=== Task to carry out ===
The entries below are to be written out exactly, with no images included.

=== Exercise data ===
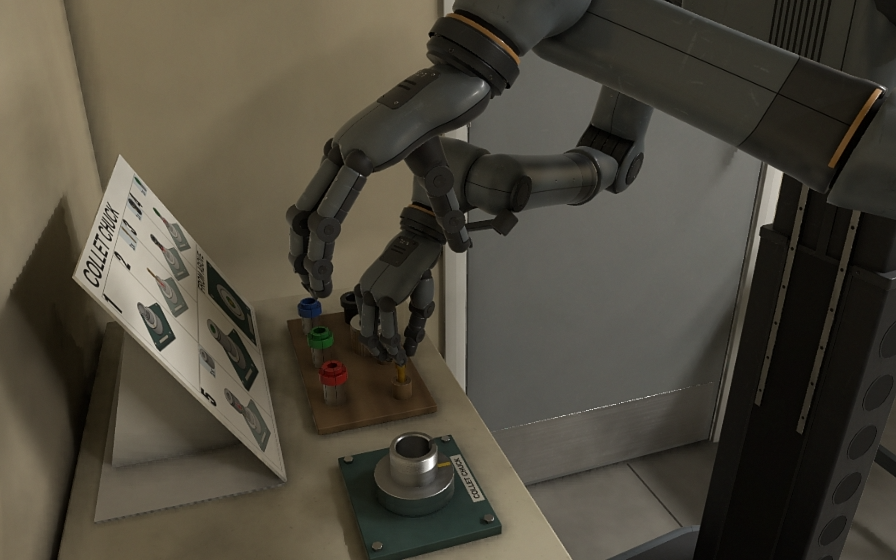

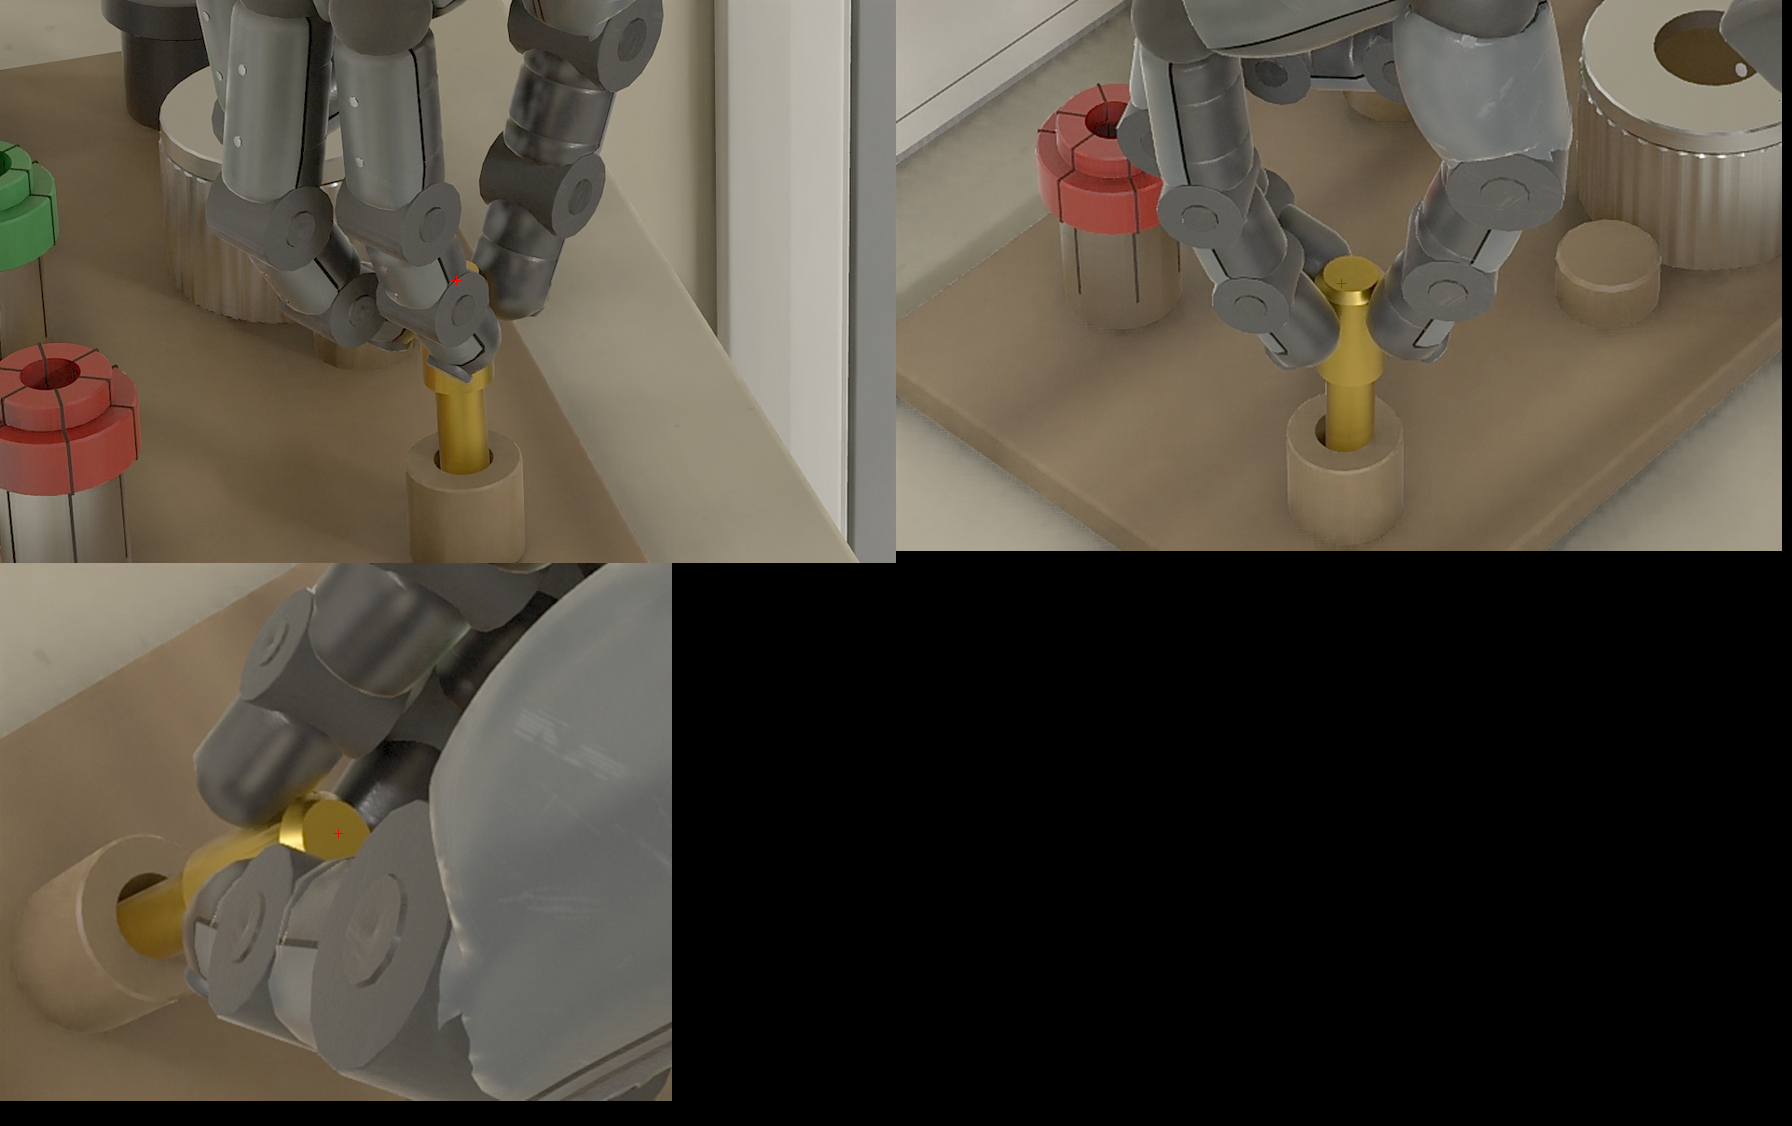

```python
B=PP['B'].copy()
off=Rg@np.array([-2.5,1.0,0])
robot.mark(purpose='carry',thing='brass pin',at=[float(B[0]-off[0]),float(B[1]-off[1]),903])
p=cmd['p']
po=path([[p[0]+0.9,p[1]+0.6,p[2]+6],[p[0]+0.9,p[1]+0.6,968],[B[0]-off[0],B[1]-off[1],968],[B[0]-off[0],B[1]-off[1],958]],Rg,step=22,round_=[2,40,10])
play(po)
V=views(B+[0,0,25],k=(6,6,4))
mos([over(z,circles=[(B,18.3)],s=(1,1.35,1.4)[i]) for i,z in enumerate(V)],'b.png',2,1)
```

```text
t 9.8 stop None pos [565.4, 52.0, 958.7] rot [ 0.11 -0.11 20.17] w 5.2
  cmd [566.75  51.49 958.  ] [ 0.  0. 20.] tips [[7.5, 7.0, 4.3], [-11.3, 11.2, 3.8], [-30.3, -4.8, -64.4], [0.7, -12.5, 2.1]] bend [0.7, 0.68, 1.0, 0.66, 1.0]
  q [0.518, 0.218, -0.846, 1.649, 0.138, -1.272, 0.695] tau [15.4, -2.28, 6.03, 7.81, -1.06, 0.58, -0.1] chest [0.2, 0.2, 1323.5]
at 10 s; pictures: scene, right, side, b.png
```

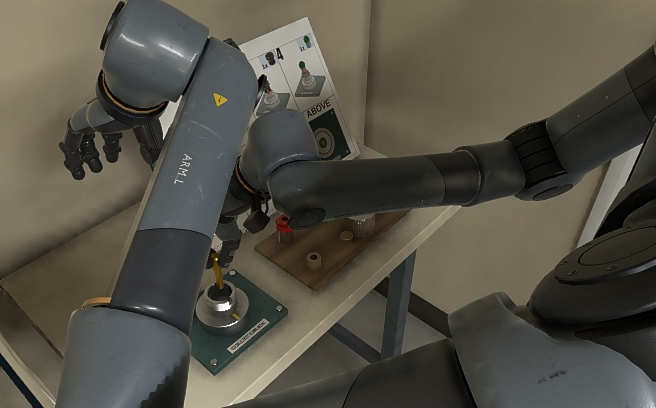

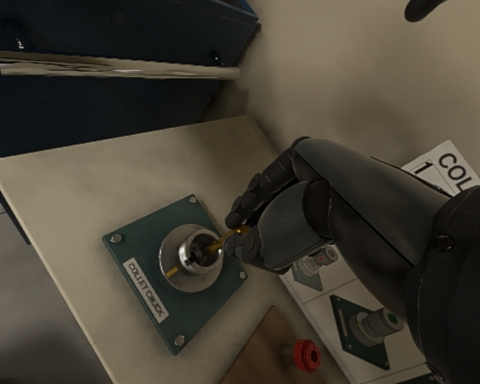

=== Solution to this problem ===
```python
B=PP['B'].copy()
off=Rg@np.array([-2.5,1.0,0])
robot.mark(purpose='carry',thing='brass pin',at=[float(B[0]-off[0]),float(B[1]-off[1]),903])
p=cmd['p']
po=path([[p[0]+0.9,p[1]+0.6,p[2]+6],[p[0]+0.9,p[1]+0.6,968],[B[0]-off[0],B[1]-off[1],968],[B[0]-off[0],B[1]-off[1],958]],Rg,step=22,round_=[2,40,10])
play(po)
V=views(B+[0,0,25],k=(6,6,4))
mos([over(z,circles=[(B,18.3)],s=(1,1.35,1.4)[i]) for i,z in enumerate(V)],'b.png',2,1)
```

```text
t 9.8 stop None pos [565.4, 52.0, 958.7] rot [ 0.11 -0.11 20.17] w 5.2
  cmd [566.75  51.49 958.  ] [ 0.  0. 20.] tips [[7.5, 7.0, 4.3], [-11.3, 11.2, 3.8], [-30.3, -4.8, -64.4], [0.7, -12.5, 2.1]] bend [0.7, 0.68, 1.0, 0.66, 1.0]
  q [0.518, 0.218, -0.846, 1.649, 0.138, -1.272, 0.695] tau [15.4, -2.28, 6.03, 7.81, -1.06, 0.58, -0.1] chest [0.2, 0.2, 1323.5]
at 10 s; pictures: scene, right, side, b.png
```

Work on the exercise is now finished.